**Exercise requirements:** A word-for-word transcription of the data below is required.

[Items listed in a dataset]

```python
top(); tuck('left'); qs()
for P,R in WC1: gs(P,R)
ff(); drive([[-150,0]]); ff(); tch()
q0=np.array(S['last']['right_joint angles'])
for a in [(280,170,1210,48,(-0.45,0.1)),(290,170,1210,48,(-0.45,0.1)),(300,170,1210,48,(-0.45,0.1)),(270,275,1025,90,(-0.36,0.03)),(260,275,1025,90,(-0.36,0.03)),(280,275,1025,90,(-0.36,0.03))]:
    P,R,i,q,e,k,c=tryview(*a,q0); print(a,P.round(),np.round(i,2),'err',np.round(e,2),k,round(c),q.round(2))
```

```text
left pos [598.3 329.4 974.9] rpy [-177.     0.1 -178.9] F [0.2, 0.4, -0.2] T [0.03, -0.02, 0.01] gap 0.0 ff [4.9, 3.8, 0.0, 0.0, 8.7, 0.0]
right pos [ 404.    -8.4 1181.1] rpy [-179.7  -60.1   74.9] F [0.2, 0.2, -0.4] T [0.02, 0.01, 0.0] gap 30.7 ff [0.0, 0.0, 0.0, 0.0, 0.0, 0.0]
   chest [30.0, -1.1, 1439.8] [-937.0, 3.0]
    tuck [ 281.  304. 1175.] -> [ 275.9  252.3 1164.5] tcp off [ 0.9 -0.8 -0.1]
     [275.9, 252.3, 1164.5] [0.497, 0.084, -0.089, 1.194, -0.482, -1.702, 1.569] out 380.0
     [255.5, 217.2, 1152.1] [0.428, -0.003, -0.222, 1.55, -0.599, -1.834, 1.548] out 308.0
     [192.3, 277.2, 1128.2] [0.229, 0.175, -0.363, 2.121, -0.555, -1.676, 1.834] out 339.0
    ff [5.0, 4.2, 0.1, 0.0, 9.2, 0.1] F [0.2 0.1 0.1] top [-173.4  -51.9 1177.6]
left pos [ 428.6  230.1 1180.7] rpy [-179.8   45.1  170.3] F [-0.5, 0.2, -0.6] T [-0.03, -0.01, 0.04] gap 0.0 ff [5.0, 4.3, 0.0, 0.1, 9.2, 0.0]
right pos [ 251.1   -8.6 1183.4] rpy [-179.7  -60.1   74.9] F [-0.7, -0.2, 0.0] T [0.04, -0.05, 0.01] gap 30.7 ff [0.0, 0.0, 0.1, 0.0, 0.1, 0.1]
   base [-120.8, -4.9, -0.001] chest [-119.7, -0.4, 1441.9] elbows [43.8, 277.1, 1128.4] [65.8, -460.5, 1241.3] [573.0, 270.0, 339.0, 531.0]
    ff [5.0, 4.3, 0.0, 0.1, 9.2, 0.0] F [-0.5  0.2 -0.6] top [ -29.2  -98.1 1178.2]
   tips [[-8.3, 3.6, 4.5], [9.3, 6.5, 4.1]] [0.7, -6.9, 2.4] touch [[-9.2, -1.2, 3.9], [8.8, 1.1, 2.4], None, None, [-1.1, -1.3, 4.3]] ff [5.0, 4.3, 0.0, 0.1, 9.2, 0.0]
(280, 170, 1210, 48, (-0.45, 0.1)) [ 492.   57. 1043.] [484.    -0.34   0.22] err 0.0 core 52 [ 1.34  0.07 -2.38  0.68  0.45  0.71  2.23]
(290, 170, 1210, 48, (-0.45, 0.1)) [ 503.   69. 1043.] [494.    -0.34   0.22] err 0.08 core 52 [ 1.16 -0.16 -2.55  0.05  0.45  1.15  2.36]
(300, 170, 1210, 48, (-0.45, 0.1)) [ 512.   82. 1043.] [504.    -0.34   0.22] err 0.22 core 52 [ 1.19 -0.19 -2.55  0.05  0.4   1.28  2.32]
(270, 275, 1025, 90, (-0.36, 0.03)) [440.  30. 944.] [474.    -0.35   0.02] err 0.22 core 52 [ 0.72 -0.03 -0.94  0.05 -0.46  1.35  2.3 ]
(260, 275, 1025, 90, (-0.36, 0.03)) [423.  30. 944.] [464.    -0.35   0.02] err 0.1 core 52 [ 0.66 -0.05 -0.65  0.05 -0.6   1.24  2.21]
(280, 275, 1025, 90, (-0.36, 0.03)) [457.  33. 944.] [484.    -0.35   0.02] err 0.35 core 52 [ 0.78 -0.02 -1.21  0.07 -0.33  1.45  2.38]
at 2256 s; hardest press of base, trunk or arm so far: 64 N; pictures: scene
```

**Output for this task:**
```python
top(); tuck('left'); qs()
for P,R in WC1: gs(P,R)
ff(); drive([[-150,0]]); ff(); tch()
q0=np.array(S['last']['right_joint angles'])
for a in [(280,170,1210,48,(-0.45,0.1)),(290,170,1210,48,(-0.45,0.1)),(300,170,1210,48,(-0.45,0.1)),(270,275,1025,90,(-0.36,0.03)),(260,275,1025,90,(-0.36,0.03)),(280,275,1025,90,(-0.36,0.03))]:
    P,R,i,q,e,k,c=tryview(*a,q0); print(a,P.round(),np.round(i,2),'err',np.round(e,2),k,round(c),q.round(2))
```

```text
left pos [598.3 329.4 974.9] rpy [-177.     0.1 -178.9] F [0.2, 0.4, -0.2] T [0.03, -0.02, 0.01] gap 0.0 ff [4.9, 3.8, 0.0, 0.0, 8.7, 0.0]
right pos [ 404.    -8.4 1181.1] rpy [-179.7  -60.1   74.9] F [0.2, 0.2, -0.4] T [0.02, 0.01, 0.0] gap 30.7 ff [0.0, 0.0, 0.0, 0.0, 0.0, 0.0]
   chest [30.0, -1.1, 1439.8] [-937.0, 3.0]
    tuck [ 281.  304. 1175.] -> [ 275.9  252.3 1164.5] tcp off [ 0.9 -0.8 -0.1]
     [275.9, 252.3, 1164.5] [0.497, 0.084, -0.089, 1.194, -0.482, -1.702, 1.569] out 380.0
     [255.5, 217.2, 1152.1] [0.428, -0.003, -0.222, 1.55, -0.599, -1.834, 1.548] out 308.0
     [192.3, 277.2, 1128.2] [0.229, 0.175, -0.363, 2.121, -0.555, -1.676, 1.834] out 339.0
    ff [5.0, 4.2, 0.1, 0.0, 9.2, 0.1] F [0.2 0.1 0.1] top [-173.4  -51.9 1177.6]
left pos [ 428.6  230.1 1180.7] rpy [-179.8   45.1  170.3] F [-0.5, 0.2, -0.6] T [-0.03, -0.01, 0.04] gap 0.0 ff [5.0, 4.3, 0.0, 0.1, 9.2, 0.0]
right pos [ 251.1   -8.6 1183.4] rpy [-179.7  -60.1   74.9] F [-0.7, -0.2, 0.0] T [0.04, -0.05, 0.01] gap 30.7 ff [0.0, 0.0, 0.1, 0.0, 0.1, 0.1]
   base [-120.8, -4.9, -0.001] chest [-119.7, -0.4, 1441.9] elbows [43.8, 277.1, 1128.4] [65.8, -460.5, 1241.3] [573.0, 270.0, 339.0, 531.0]
    ff [5.0, 4.3, 0.0, 0.1, 9.2, 0.0] F [-0.5  0.2 -0.6] top [ -29.2  -98.1 1178.2]
   tips [[-8.3, 3.6, 4.5], [9.3, 6.5, 4.1]] [0.7, -6.9, 2.4] touch [[-9.2, -1.2, 3.9], [8.8, 1.1, 2.4], None, None, [-1.1, -1.3, 4.3]] ff [5.0, 4.3, 0.0, 0.1, 9.2, 0.0]
(280, 170, 1210, 48, (-0.45, 0.1)) [ 492.   57. 1043.] [484.    -0.34   0.22] err 0.0 core 52 [ 1.34  0.07 -2.38  0.68  0.45  0.71  2.23]
(290, 170, 1210, 48, (-0.45, 0.1)) [ 503.   69. 1043.] [494.    -0.34   0.22] err 0.08 core 52 [ 1.16 -0.16 -2.55  0.05  0.45  1.15  2.36]
(300, 170, 1210, 48, (-0.45, 0.1)) [ 512.   82. 1043.] [504.    -0.34   0.22] err 0.22 core 52 [ 1.19 -0.19 -2.55  0.05  0.4   1.28  2.32]
(270, 275, 1025, 90, (-0.36, 0.03)) [440.  30. 944.] [474.    -0.35   0.02] err 0.22 core 52 [ 0.72 -0.03 -0.94  0.05 -0.46  1.35  2.3 ]
(260, 275, 1025, 90, (-0.36, 0.03)) [423.  30. 944.] [464.    -0.35   0.02] err 0.1 core 52 [ 0.66 -0.05 -0.65  0.05 -0.6   1.24  2.21]
(280, 275, 1025, 90, (-0.36, 0.03)) [457.  33. 944.] [484.    -0.35   0.02] err 0.35 core 52 [ 0.78 -0.02 -1.21  0.07 -0.33  1.45  2.38]
at 2256 s; hardest press of base, trunk or arm so far: 64 N; pictures: scene
```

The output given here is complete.